Chitosan dissolution with sulfopropyl imidazolium Brönsted acidic ionic liquids

Abstract

Two Brönsted acidic ionic liquids (1-methy-3-(3-sulfopropyl) imidazolium acetate, as mPSAc, and 1-butyl-3-(3-sulfopropyl) imidazolium acetate, as bPSAc) were synthesized for chitosan dissolution. Physical properties, including density, pH value, viscosity, Hammett acidity (H0), and Kamlet-Taft parameters (β and π*) of Brönsted acidic ionic liquids (BAILs), were studied and analyzed.

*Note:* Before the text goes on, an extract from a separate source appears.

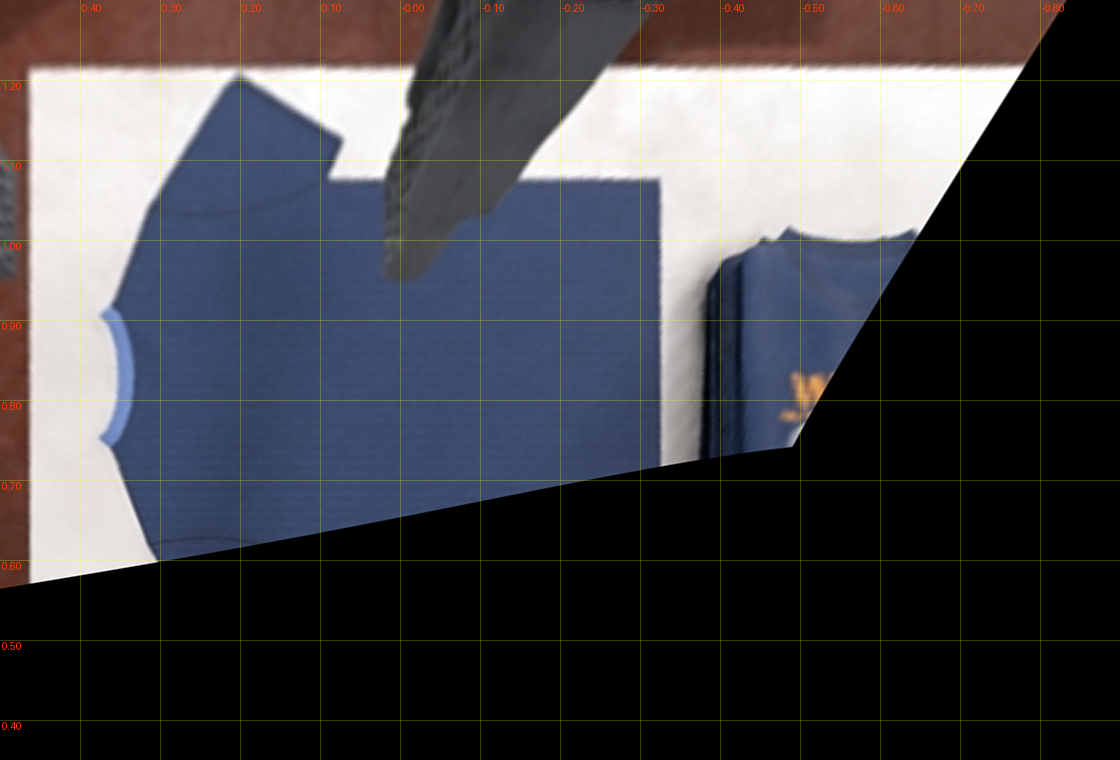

The dissolution performance and regeneration properties of chitosan in BAILs were studied and compared with other ordinary ionic liquids ([Emim]Cl, [Bmim]Cl, [Amim]Cl, [Emim]Ac, [Bmim]Ac, [Amim]Ac). 1% chitosan was dissolved in two BAIL aqueous solutions (5% w/w) at 30 °C (35 min and 37 min, respectively). The regenerated chitosan was characterized by Fourier transform infrared spectroscopy (FTIR), thermogravimetric analysis (TGA), and X-ray diffraction (XRD). Molecular weight and deacetylation degree results showed that mPSAc endowed slight hydrolysis upon chitosan, only dissolution of chitosan at lower temperature. Density functional theory (DFT) simulations were performed to study the interactions between sulfopropyl imidazolium acidic ionic liquids and chitobiose. Four types of hydrogen bonds (C-H…O, O-H…O, N-H…S, N-H…O) and many strong hydrogen bonds were found in BAIL-chitobiose, suggesting strong interactions between BAILs and chitobiose. DFT simulation results indicated that the active hydrogen atom of imidazole ring, sulfonate ion and acetate ion played important roles in the chitosan dissolution process by the disruption of native hydrogen bonds of chitobiose.